Simple and sustainable mechanosynthesis of a CALF-20@Fe3O4 composite for gas mixture separation

The development of sustainable sorbents for energy-efficient CO2 capture is a pressing challenge. Here we report a simple, solvent-minimized liquid-assisted grinding (LAG) route for the preparation of CALF-20 and its magnetic composite CALF-20@Fe3O4. The MOF synthesized in only 2 h exhibits high crystallinity, a BET surface area of ∼600 m2 g−1, and a CO2 uptake of 5,0 mmol g−1 at 273 K and 1 bar, comparable to solvothermal benchmarks. Incorporation of 8 wt% Fe3O4 nanoparticles yields a composite with preserved porosity, strong CO2/N2 selectivity (S ≈ 323 at 273 K), and near-bulk magnetic properties.

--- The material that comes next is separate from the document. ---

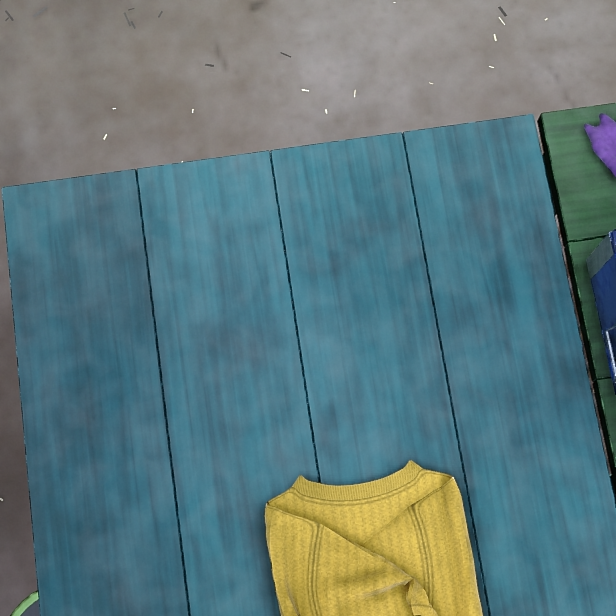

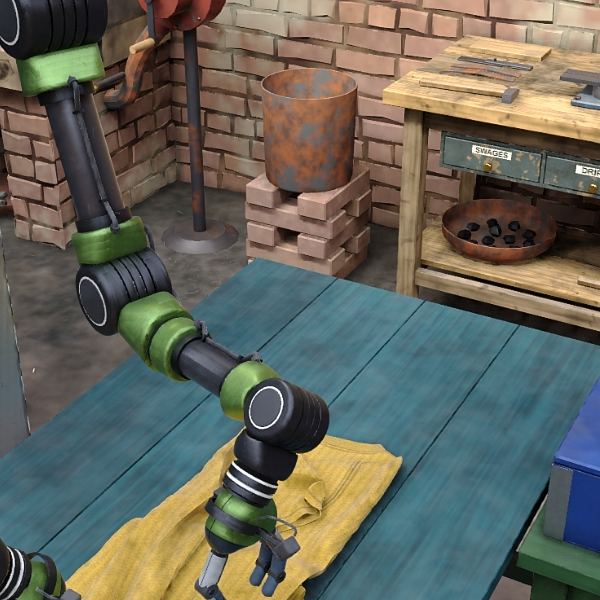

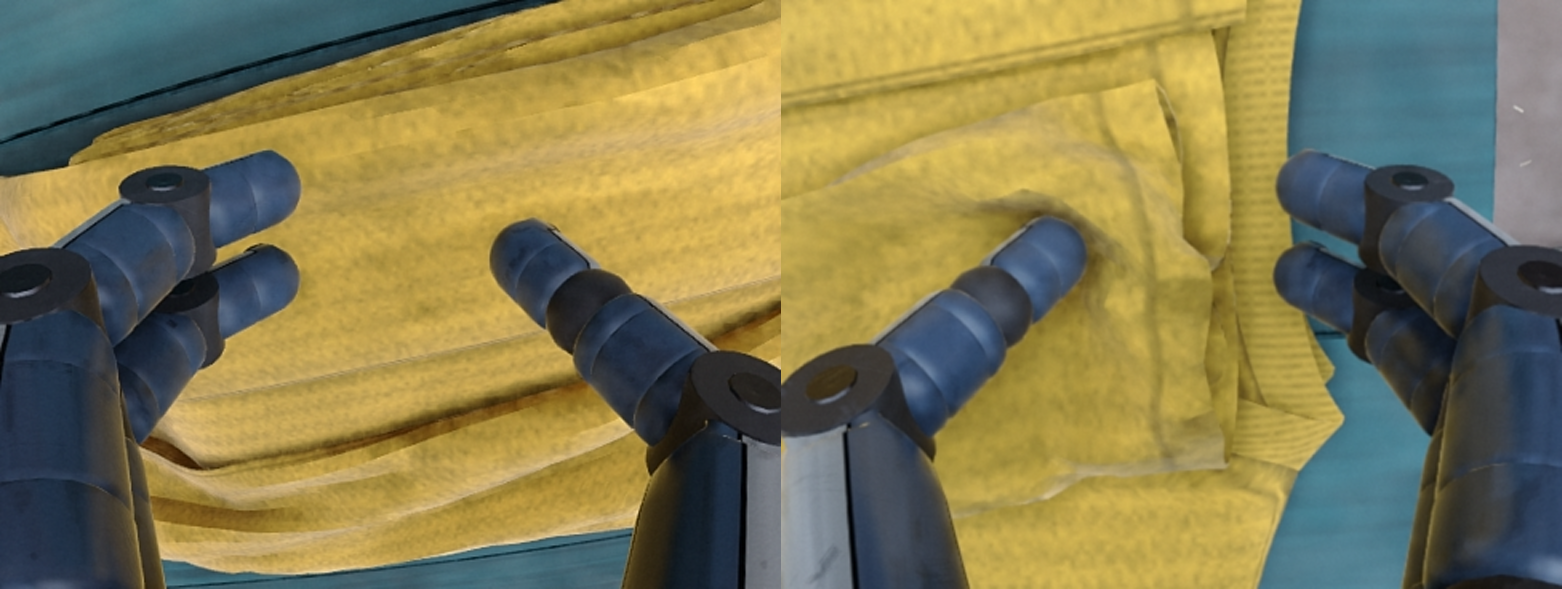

When shaped into poloxamer-bound granules, the composite retains its structural integrity while exhibiting an increased working capacity (1,4 mmol g−1) due to enhanced regenerability at 403 K. Under alternating magnetic fields, the granules achieve rapid, volumetric heating with specific absorption rates up to 80 W g−1, enabling fast sorbent regeneration. These results demonstrate that CALF-20@Fe3O4 combines the chemical robustness of CALF-20 with magnetic induction heating functionality, offering a scalable platform for low-energy post-combustion CO2 capture.